Data inconsistency with reality can lead to various errors in business processes and affect the quality of services provided. The degree of this influence may differ depending on various factors:
- Data type: for example, an incorrect SSN or passport number will have more negative impact than a typo in the text description of the product
- Amount of data: during the operation of an information system, the amount of data it contains often grows, while the likelihood of incorrect data appears
- Scope of the company: there are industries in which it is necessary to pay special attention to the correctness of the data, for example, financial institutions or the space industry
- Level of criticality of the system: it is obvious that for systems of the level Mission Critical and Business Critical, the appearance of an error as a result of incorrect data is more critical than in the systems of Business Operational or Office Productivity
- Degree of integration with other systems: the greater the integration with other systems, the higher the chance of an error when receiving data from another system
The degree to which data meets certain requirements is defined by the term 'Data Quality' (DQ).

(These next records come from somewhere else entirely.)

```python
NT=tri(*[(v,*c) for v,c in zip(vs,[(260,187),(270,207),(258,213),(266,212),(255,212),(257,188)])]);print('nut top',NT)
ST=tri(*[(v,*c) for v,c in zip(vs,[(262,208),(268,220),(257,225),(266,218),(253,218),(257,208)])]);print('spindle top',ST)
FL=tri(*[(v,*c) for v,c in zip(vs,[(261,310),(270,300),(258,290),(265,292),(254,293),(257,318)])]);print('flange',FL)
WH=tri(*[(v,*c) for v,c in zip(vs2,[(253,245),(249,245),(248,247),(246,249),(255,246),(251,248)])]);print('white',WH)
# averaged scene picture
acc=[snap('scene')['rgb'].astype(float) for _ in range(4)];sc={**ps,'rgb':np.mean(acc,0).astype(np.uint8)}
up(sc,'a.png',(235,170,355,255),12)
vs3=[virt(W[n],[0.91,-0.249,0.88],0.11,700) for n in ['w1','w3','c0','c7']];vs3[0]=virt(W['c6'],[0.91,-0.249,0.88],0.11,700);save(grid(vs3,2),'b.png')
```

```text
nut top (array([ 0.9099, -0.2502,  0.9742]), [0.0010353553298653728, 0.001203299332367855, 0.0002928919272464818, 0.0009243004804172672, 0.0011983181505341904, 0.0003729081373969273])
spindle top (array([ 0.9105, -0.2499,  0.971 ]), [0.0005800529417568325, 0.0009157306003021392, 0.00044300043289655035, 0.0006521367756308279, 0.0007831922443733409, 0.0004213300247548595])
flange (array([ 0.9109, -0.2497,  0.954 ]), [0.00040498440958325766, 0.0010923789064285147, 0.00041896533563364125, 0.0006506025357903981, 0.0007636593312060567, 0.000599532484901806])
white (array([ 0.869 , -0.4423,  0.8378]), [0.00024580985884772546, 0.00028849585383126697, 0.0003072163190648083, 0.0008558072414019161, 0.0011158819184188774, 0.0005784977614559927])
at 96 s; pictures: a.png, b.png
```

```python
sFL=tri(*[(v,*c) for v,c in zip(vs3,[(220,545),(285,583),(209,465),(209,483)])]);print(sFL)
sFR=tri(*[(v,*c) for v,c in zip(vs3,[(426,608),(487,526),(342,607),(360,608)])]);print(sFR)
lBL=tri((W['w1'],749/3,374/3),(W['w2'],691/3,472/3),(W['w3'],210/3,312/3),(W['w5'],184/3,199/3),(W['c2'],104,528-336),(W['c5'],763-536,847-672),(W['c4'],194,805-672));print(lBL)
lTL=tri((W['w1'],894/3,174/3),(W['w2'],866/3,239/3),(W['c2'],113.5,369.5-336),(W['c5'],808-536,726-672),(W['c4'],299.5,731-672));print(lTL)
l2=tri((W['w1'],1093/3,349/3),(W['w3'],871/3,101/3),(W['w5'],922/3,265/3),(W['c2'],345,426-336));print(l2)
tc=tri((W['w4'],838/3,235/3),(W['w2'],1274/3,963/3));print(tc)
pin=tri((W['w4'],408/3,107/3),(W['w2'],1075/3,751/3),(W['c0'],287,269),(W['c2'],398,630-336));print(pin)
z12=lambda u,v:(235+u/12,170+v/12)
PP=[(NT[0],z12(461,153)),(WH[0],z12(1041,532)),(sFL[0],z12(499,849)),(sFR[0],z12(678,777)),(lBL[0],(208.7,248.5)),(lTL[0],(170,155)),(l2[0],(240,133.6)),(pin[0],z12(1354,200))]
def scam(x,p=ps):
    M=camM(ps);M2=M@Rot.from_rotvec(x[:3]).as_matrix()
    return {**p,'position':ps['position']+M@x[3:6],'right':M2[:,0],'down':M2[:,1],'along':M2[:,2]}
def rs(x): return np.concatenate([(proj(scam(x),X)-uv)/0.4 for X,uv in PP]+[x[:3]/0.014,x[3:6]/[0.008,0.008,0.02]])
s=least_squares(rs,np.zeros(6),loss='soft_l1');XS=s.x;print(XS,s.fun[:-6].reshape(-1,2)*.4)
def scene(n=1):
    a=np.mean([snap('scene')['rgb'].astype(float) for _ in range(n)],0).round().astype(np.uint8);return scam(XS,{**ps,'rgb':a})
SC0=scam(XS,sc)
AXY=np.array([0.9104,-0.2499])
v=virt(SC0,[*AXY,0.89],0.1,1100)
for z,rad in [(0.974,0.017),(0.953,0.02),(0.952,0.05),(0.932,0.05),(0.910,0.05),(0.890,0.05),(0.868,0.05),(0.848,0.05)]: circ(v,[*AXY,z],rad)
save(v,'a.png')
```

Problems causing DQ degradation may include missing values, duplicates, inconsistencies, anomalous values, data integrity violations, and incorrect formats.
Various algorithms can be used to calculate DQ. In this case, as a rule, data from a mart or replica containing a snapshot of data at a specific point in time and located in the data warehouse are used for analysis. For small systems, in some cases, data from backup copies of the production database can be used, or very rarely from the production database itself, in the absence of the ability to deploy other sources.
In a simplified form, a validation algorithm can be described as a process that analyzes data according to a specific condition.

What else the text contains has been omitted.